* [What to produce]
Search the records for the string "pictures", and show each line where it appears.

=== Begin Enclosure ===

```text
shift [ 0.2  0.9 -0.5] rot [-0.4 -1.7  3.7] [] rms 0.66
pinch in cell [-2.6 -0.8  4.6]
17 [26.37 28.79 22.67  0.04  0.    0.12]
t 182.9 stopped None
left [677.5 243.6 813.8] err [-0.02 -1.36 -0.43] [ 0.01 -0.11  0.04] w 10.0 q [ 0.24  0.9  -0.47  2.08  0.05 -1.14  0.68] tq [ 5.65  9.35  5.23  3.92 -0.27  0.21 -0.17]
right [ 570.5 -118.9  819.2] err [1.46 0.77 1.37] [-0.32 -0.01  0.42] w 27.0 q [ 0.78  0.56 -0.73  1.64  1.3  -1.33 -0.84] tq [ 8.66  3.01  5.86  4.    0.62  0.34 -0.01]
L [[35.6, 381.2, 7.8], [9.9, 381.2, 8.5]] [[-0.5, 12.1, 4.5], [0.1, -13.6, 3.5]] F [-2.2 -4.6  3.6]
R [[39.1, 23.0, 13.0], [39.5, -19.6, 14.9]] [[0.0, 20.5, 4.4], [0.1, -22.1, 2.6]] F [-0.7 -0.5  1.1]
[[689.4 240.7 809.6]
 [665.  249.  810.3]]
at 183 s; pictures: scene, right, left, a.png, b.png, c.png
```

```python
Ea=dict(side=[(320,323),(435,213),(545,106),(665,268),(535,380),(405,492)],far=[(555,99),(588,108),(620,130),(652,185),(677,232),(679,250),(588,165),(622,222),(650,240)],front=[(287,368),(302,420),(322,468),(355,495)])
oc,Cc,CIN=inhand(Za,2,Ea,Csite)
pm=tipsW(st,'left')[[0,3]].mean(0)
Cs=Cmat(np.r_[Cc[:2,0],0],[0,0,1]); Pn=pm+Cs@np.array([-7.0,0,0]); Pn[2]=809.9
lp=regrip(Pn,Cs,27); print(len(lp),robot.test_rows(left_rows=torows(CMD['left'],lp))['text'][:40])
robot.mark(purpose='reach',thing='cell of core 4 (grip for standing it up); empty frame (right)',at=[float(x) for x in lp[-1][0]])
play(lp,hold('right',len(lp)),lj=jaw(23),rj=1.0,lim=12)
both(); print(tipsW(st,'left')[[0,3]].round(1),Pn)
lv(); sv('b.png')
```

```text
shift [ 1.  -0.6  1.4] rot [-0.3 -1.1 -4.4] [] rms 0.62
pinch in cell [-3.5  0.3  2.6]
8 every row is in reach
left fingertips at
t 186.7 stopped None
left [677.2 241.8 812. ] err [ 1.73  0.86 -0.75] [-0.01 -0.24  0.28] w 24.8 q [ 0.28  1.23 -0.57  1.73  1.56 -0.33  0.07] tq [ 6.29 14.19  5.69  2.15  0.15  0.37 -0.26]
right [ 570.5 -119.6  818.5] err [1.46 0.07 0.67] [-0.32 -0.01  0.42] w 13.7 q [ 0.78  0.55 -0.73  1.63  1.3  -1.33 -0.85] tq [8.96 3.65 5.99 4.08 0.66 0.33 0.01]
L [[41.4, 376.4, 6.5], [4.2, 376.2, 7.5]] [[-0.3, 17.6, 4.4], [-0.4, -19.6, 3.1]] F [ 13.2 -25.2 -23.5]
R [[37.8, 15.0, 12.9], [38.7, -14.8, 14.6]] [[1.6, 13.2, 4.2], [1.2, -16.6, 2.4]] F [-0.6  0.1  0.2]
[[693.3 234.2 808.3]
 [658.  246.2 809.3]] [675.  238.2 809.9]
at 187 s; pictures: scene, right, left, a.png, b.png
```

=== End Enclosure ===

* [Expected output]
at 183 s; pictures: scene, right, left, a.png, b.png, c.png
at 187 s; pictures: scene, right, left, a.png, b.png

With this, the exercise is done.